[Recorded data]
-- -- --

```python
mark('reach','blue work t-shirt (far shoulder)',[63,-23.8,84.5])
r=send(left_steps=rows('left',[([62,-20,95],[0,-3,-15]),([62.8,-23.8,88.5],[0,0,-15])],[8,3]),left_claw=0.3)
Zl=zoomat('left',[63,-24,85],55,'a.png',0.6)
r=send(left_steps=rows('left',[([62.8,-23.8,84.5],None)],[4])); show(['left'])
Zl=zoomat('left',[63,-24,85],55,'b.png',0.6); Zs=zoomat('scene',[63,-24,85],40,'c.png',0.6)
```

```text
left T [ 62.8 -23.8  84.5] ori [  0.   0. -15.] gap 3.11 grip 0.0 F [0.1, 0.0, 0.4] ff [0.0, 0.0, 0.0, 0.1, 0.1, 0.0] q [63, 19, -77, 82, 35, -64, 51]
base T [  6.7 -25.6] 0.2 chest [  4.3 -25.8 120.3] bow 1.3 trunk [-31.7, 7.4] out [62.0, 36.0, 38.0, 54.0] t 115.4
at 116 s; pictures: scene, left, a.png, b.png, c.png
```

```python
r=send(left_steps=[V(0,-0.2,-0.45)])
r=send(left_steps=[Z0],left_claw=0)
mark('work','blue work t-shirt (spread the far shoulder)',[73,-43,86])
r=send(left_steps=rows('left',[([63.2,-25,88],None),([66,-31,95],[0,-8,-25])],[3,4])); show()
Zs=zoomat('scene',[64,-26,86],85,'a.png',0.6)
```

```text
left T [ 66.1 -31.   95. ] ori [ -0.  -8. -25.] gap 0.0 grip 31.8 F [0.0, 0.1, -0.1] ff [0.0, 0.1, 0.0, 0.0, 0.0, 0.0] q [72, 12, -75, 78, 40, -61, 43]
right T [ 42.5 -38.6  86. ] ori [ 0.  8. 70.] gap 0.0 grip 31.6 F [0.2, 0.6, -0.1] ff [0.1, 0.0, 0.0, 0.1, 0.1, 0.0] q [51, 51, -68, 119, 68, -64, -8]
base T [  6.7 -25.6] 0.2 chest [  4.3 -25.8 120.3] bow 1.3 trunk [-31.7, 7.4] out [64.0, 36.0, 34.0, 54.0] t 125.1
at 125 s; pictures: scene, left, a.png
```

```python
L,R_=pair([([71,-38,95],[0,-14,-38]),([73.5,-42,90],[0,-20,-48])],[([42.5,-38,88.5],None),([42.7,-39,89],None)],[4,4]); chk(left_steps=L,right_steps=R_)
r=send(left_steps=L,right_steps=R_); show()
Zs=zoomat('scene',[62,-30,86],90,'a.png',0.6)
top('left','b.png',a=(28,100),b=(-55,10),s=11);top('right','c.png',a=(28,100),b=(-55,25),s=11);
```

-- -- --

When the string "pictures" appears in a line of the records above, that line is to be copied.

at 116 s; pictures: scene, left, a.png, b.png, c.png
at 125 s; pictures: scene, left, a.png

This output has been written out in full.